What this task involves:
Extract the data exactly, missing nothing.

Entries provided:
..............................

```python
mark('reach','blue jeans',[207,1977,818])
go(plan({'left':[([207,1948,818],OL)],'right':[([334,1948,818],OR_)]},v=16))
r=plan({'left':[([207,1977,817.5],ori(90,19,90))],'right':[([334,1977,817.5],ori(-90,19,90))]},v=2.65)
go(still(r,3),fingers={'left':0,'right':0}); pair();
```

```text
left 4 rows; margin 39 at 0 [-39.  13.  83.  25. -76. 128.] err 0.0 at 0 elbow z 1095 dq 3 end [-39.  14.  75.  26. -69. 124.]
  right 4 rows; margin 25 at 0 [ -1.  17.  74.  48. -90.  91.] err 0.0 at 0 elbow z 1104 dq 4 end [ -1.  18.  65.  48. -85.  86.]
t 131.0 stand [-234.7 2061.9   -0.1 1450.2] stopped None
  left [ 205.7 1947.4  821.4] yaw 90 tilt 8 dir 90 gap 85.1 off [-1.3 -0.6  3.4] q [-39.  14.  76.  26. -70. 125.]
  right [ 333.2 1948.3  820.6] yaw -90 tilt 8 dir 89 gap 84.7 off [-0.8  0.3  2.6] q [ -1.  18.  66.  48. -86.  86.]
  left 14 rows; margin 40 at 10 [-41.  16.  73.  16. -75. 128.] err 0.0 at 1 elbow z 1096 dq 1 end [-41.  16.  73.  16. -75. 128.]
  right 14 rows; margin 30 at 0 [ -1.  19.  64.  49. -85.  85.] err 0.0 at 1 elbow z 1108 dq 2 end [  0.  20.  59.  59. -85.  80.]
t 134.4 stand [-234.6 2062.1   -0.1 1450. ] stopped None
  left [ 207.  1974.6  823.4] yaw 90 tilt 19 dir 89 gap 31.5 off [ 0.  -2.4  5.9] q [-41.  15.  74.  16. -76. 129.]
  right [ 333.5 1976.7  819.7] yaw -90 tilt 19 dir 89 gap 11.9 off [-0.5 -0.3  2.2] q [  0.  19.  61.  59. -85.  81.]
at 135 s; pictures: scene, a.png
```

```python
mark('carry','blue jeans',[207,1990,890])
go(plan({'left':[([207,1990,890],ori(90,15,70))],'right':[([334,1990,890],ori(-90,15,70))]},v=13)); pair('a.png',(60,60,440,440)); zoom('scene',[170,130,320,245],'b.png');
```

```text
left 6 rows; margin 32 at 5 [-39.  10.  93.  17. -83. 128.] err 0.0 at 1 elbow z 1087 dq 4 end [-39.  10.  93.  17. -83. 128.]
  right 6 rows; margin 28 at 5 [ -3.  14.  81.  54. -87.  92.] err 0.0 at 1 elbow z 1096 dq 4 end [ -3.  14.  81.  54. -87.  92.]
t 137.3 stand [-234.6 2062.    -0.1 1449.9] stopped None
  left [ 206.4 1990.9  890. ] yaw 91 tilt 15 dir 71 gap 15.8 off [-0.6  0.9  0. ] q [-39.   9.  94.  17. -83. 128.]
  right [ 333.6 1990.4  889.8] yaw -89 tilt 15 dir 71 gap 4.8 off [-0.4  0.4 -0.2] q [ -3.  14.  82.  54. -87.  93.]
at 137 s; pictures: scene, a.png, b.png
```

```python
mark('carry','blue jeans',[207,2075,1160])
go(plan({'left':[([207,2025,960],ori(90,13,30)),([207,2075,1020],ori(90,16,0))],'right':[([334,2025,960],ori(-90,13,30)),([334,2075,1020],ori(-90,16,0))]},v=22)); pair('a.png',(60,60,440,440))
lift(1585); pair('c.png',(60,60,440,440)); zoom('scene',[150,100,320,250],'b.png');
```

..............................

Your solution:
```python
mark('reach','blue jeans',[207,1977,818])
go(plan({'left':[([207,1948,818],OL)],'right':[([334,1948,818],OR_)]},v=16))
r=plan({'left':[([207,1977,817.5],ori(90,19,90))],'right':[([334,1977,817.5],ori(-90,19,90))]},v=2.65)
go(still(r,3),fingers={'left':0,'right':0}); pair();
```

```text
left 4 rows; margin 39 at 0 [-39.  13.  83.  25. -76. 128.] err 0.0 at 0 elbow z 1095 dq 3 end [-39.  14.  75.  26. -69. 124.]
  right 4 rows; margin 25 at 0 [ -1.  17.  74.  48. -90.  91.] err 0.0 at 0 elbow z 1104 dq 4 end [ -1.  18.  65.  48. -85.  86.]
t 131.0 stand [-234.7 2061.9   -0.1 1450.2] stopped None
  left [ 205.7 1947.4  821.4] yaw 90 tilt 8 dir 90 gap 85.1 off [-1.3 -0.6  3.4] q [-39.  14.  76.  26. -70. 125.]
  right [ 333.2 1948.3  820.6] yaw -90 tilt 8 dir 89 gap 84.7 off [-0.8  0.3  2.6] q [ -1.  18.  66.  48. -86.  86.]
  left 14 rows; margin 40 at 10 [-41.  16.  73.  16. -75. 128.] err 0.0 at 1 elbow z 1096 dq 1 end [-41.  16.  73.  16. -75. 128.]
  right 14 rows; margin 30 at 0 [ -1.  19.  64.  49. -85.  85.] err 0.0 at 1 elbow z 1108 dq 2 end [  0.  20.  59.  59. -85.  80.]
t 134.4 stand [-234.6 2062.1   -0.1 1450. ] stopped None
  left [ 207.  1974.6  823.4] yaw 90 tilt 19 dir 89 gap 31.5 off [ 0.  -2.4  5.9] q [-41.  15.  74.  16. -76. 129.]
  right [ 333.5 1976.7  819.7] yaw -90 tilt 19 dir 89 gap 11.9 off [-0.5 -0.3  2.2] q [  0.  19.  61.  59. -85.  81.]
at 135 s; pictures: scene, a.png
```

```python
mark('carry','blue jeans',[207,1990,890])
go(plan({'left':[([207,1990,890],ori(90,15,70))],'right':[([334,1990,890],ori(-90,15,70))]},v=13)); pair('a.png',(60,60,440,440)); zoom('scene',[170,130,320,245],'b.png');
```

```text
left 6 rows; margin 32 at 5 [-39.  10.  93.  17. -83. 128.] err 0.0 at 1 elbow z 1087 dq 4 end [-39.  10.  93.  17. -83. 128.]
  right 6 rows; margin 28 at 5 [ -3.  14.  81.  54. -87.  92.] err 0.0 at 1 elbow z 1096 dq 4 end [ -3.  14.  81.  54. -87.  92.]
t 137.3 stand [-234.6 2062.    -0.1 1449.9] stopped None
  left [ 206.4 1990.9  890. ] yaw 91 tilt 15 dir 71 gap 15.8 off [-0.6  0.9  0. ] q [-39.   9.  94.  17. -83. 128.]
  right [ 333.6 1990.4  889.8] yaw -89 tilt 15 dir 71 gap 4.8 off [-0.4  0.4 -0.2] q [ -3.  14.  82.  54. -87.  93.]
at 137 s; pictures: scene, a.png, b.png
```

```python
mark('carry','blue jeans',[207,2075,1160])
go(plan({'left':[([207,2025,960],ori(90,13,30)),([207,2075,1020],ori(90,16,0))],'right':[([334,2025,960],ori(-90,13,30)),([334,2075,1020],ori(-90,16,0))]},v=22)); pair('a.png',(60,60,440,440))
lift(1585); pair('c.png',(60,60,440,440)); zoom('scene',[150,100,320,250],'b.png');
```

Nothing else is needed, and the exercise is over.